Because these drugs have a downside, and it scales too. The stronger the effect, the more frequent the gastrointestinal side effects: nausea, vomiting, diarrhea, especially at the start. That's exactly why all three drugs aren't prescribed at the full dose right away — they're introduced through slow titration: you begin with a tiny dose and raise it over weeks and months so the body has time to adjust. It's not a "forgot it — I'll catch up tomorrow" situation, but a careful schedule.
So more receptors don't come for free. It's a stronger result in exchange for more careful dosing and supervision.
The most important part in practice: what's already approved and what isn't
Here's a difference that's easy to miss behind the pretty percentages.

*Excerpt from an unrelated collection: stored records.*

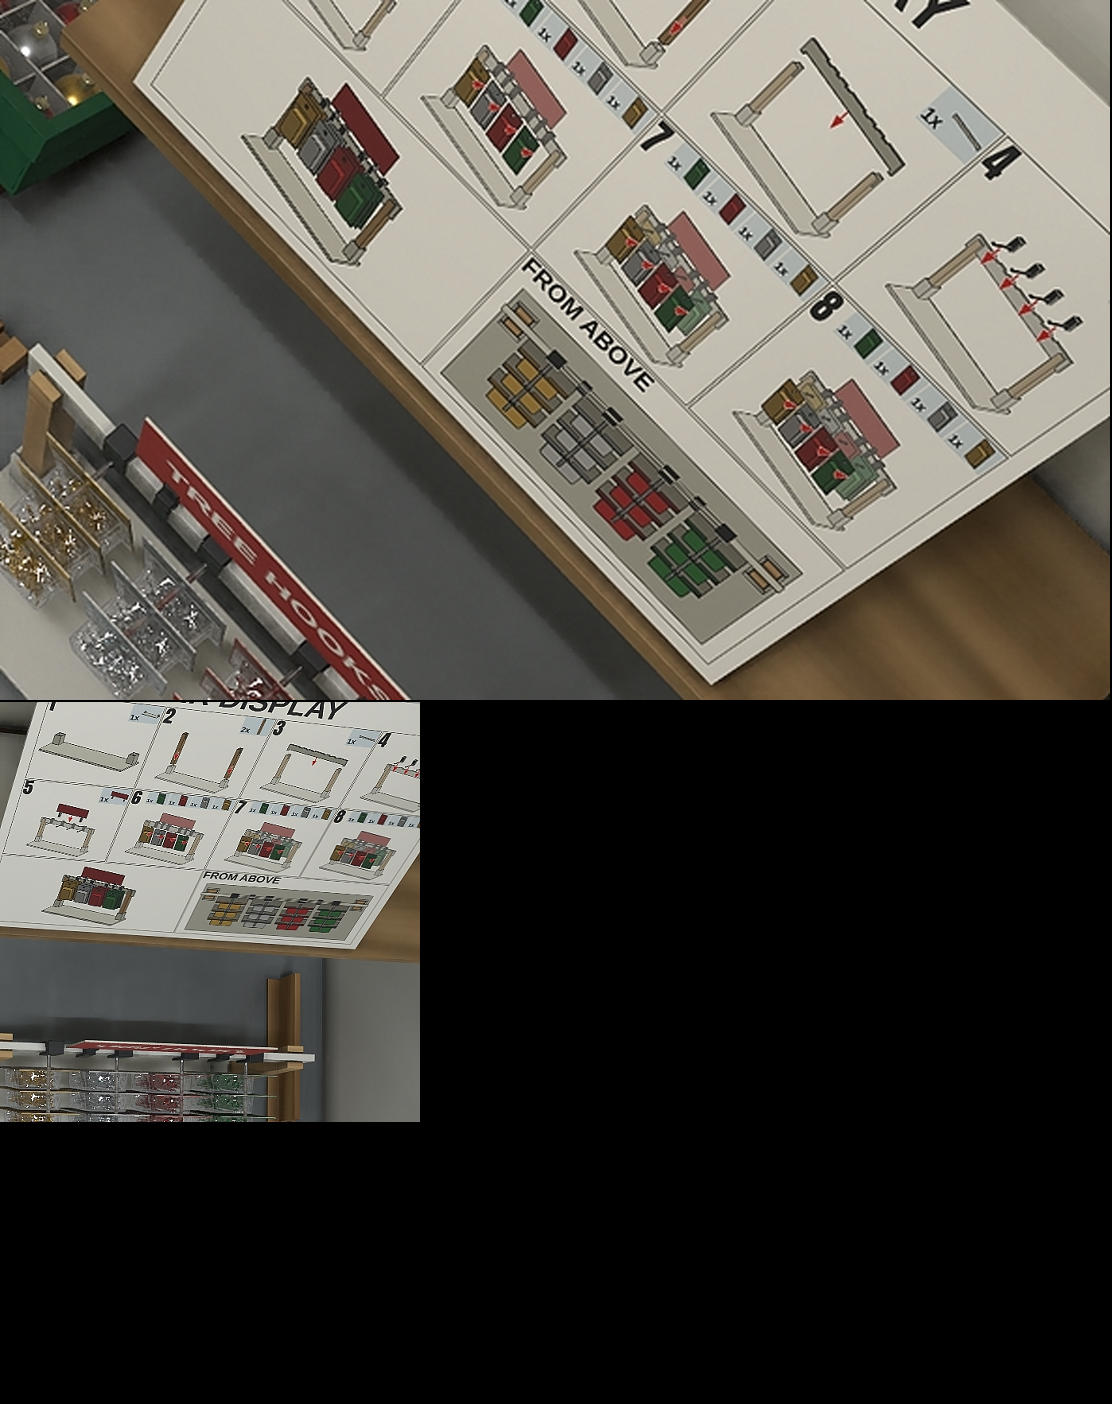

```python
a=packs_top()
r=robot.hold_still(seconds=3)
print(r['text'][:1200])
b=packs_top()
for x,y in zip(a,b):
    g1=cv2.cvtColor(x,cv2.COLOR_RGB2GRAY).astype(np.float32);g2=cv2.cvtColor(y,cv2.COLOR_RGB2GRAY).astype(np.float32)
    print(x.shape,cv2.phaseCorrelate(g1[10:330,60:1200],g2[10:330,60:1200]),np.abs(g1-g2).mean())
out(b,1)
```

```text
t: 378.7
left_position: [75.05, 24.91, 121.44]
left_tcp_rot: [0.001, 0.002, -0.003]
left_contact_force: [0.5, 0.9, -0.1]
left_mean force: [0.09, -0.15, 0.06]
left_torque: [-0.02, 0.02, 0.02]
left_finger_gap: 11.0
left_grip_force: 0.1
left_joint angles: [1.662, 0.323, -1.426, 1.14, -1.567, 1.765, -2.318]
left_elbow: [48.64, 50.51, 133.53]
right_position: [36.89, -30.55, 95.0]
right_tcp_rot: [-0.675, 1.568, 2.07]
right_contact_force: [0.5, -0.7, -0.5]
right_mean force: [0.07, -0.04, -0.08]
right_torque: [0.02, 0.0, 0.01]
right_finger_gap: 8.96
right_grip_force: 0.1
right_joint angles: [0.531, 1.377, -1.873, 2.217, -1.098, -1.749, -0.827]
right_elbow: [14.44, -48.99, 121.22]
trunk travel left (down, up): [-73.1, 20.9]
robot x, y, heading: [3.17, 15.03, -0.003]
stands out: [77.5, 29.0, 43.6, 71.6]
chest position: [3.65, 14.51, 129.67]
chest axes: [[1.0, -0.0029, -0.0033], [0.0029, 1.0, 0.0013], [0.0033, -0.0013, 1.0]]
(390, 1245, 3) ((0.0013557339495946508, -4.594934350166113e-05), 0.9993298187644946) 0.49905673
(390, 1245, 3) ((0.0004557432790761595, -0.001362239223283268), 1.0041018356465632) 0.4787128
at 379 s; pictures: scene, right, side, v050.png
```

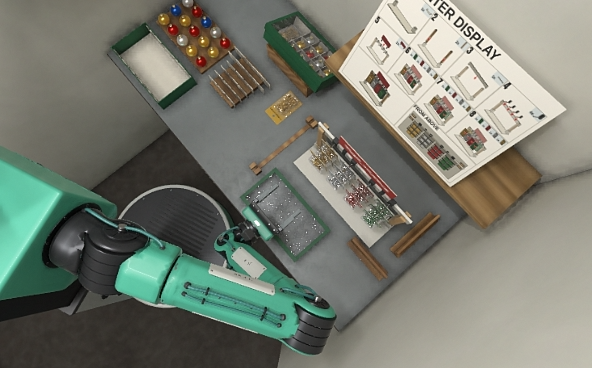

Semaglutide and tirzepatide are approved drugs. A doctor can prescribe them, fine-tune the dose, and supervise the treatment.
Retatrutide, as of mid-2026, is not yet approved: it's going through Phase 3 trials, the regulatory filing is expected toward the end of 2026, and the actual market launch is roughly 2027–2028. Anything sold online right now as "retatrutide" is a gray market with no control over quality, purity, or dosing. The impressive numbers from the trials were obtained under medical supervision and with a pharmaceutically pure drug — which is not the same thing as a vial of unknown contents.
The whole thing in one sentence
Semaglutide taught the body to hear the satiety signal better. Tirzepatide added a second voice to that chorus. Retatrutide doesn't just quiet appetite — it switches on burning, too, which is exactly why it shows the biggest numbers.
It's a beautiful trajectory of progress. But the main rule stays boringly practical: which drug, at what dose, and whether you need it at all is a decision that makes sense to reach together with a doctor — not with a calculator and a vial from the internet.